After igniting bursts of surprise and delight in diverse venues for two weeks throughout Spokane, Zuill Bailey, artistic director of the Northwest Bach Festival, chose to celebrate the festival’s conclusion with a gala concert on Sunday afternoon at St. John’s Cathedral.
The concert showcased three of the solo artists who provided star power this year: Bailey himself, one of the world’s greatest cellists, violinist Soovin Kim and pianist Awadagin Pratt. Kim was fresh from three performances of works by J.S. Bach for solo violin over three days, and at three different venues: Barrister Winery, Nectar Tasting Room and Churchill’s Steak House.

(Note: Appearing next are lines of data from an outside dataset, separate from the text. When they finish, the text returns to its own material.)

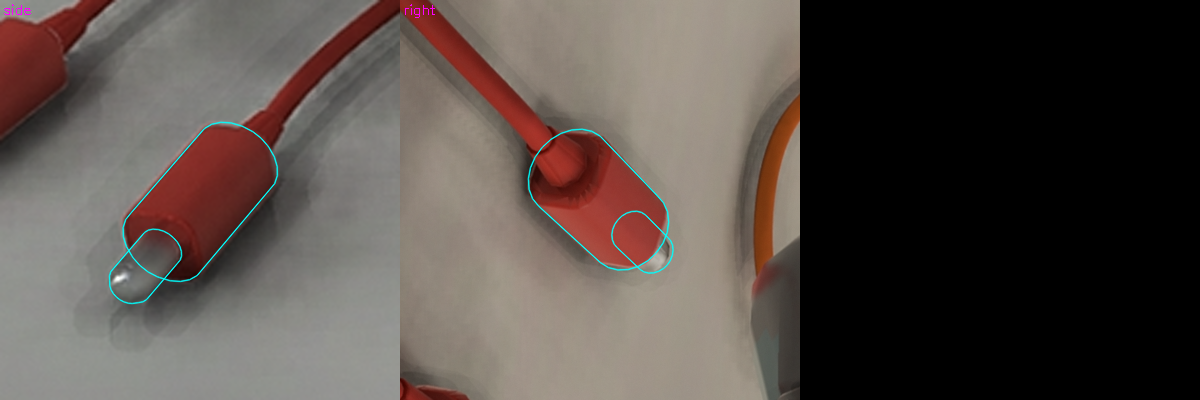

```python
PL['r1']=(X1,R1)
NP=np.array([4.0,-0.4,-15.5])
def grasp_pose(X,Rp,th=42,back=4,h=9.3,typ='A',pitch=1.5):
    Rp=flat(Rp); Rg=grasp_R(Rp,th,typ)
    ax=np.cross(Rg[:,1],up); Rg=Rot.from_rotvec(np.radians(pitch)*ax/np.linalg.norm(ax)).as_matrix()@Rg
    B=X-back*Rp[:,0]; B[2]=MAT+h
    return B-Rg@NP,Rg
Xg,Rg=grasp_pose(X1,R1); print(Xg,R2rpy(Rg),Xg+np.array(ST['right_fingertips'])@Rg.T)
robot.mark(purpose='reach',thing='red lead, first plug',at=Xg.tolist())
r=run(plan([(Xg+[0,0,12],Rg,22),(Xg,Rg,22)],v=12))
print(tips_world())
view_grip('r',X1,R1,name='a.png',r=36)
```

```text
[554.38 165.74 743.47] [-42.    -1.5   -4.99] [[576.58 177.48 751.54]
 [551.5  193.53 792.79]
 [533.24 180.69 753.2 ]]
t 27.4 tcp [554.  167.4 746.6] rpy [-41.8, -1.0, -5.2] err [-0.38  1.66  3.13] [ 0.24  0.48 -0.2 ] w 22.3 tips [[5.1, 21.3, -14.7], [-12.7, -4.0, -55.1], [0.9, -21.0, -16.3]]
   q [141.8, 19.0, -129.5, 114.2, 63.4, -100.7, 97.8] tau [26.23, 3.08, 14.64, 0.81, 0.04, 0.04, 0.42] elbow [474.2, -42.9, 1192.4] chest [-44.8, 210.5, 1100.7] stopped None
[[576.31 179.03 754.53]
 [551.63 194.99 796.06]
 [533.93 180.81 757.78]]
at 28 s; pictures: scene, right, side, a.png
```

Pratt also performed to a full house at Barrister Winery on Saturday night in an exhilarating recital of music for solo piano by Bach (arranged by Ferruccio Busoni), Johannes Brahms and Franz Liszt.

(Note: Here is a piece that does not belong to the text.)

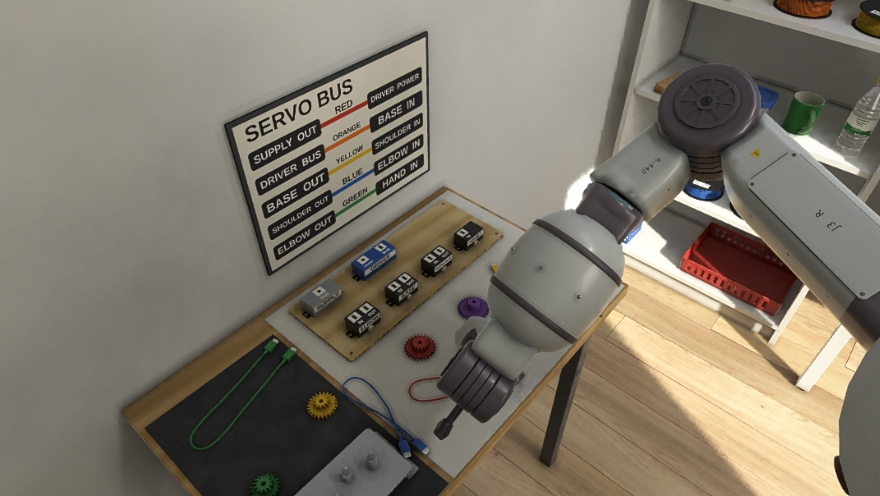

The three collaborated with conductor Piotr Gajewski, making his Spokane debut, in a performance of Ludwig van Beethoven’s Concerto in C major for Violin, Cello and Piano, Op. 56, known as the Triple Concerto. Gajewski’s appearance was notable not only for the outstanding musicianship he demonstrated, but also because Bailey is hoping to see him become a vital part in future festivals.
We had the pleasure of hearing Gajewski conduct an elite orchestra, drawn from the ranks of the Spokane Symphony and featuring many of its principal players, in two great works: Bach’s Orchestral Suite No. 3 in D major, a masterpiece of the Baroque era, and Wolfgang Mozart’s brilliant Symphony No. 35 in D major, K. 385 – the Haffner Symphony – which epitomizes all that we admire in the classical era.

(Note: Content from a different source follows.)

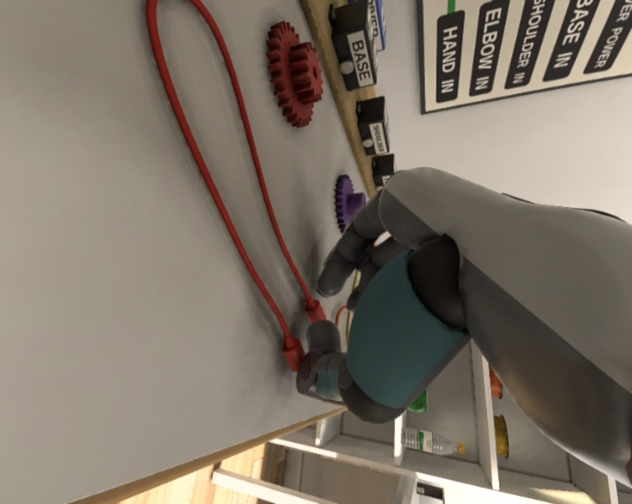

Both the Bach suite and the Mozart symphony flowed, as Mozart liked to put it, “like oil” – clear, smooth and natural. This is not to ignore the many difficulties these works present, such as the high-flying gymnastics Bach requires of the trumpets, brought off with thrilling beauty and agility by Spokane Symphony principal Larry Jess and associate principal Chris Cook.
The Triple Concerto was perfectly suited to both closing the program and celebrating the spirit of the Northwest Bach Festival. In all of Beethoven’s other six concertos, five for piano and one for violin, a solo instrument is pitted against the orchestra in a contest of wit, invention and virtuosity. In the Triple, however, this sort of purposeful conflict is replaced by amiable collaboration among the three soloists, to whom Beethoven is careful to allot equal importance, while the orchestra assumes a supportive role.
Despite, or perhaps because of, the fact that in Beethoven’s day the cello was seldom used as a solo instrument, the composer gives that instrument special prominence in the Triple, allowing it the initial statement of important themes and assigning it the concerto’s most beautiful passages. Thus, Bailey’s status in the festival as first among equals was echoed in this performance, in which the eloquence of his playing, as well as his careful attention to his colleagues, were in evidence.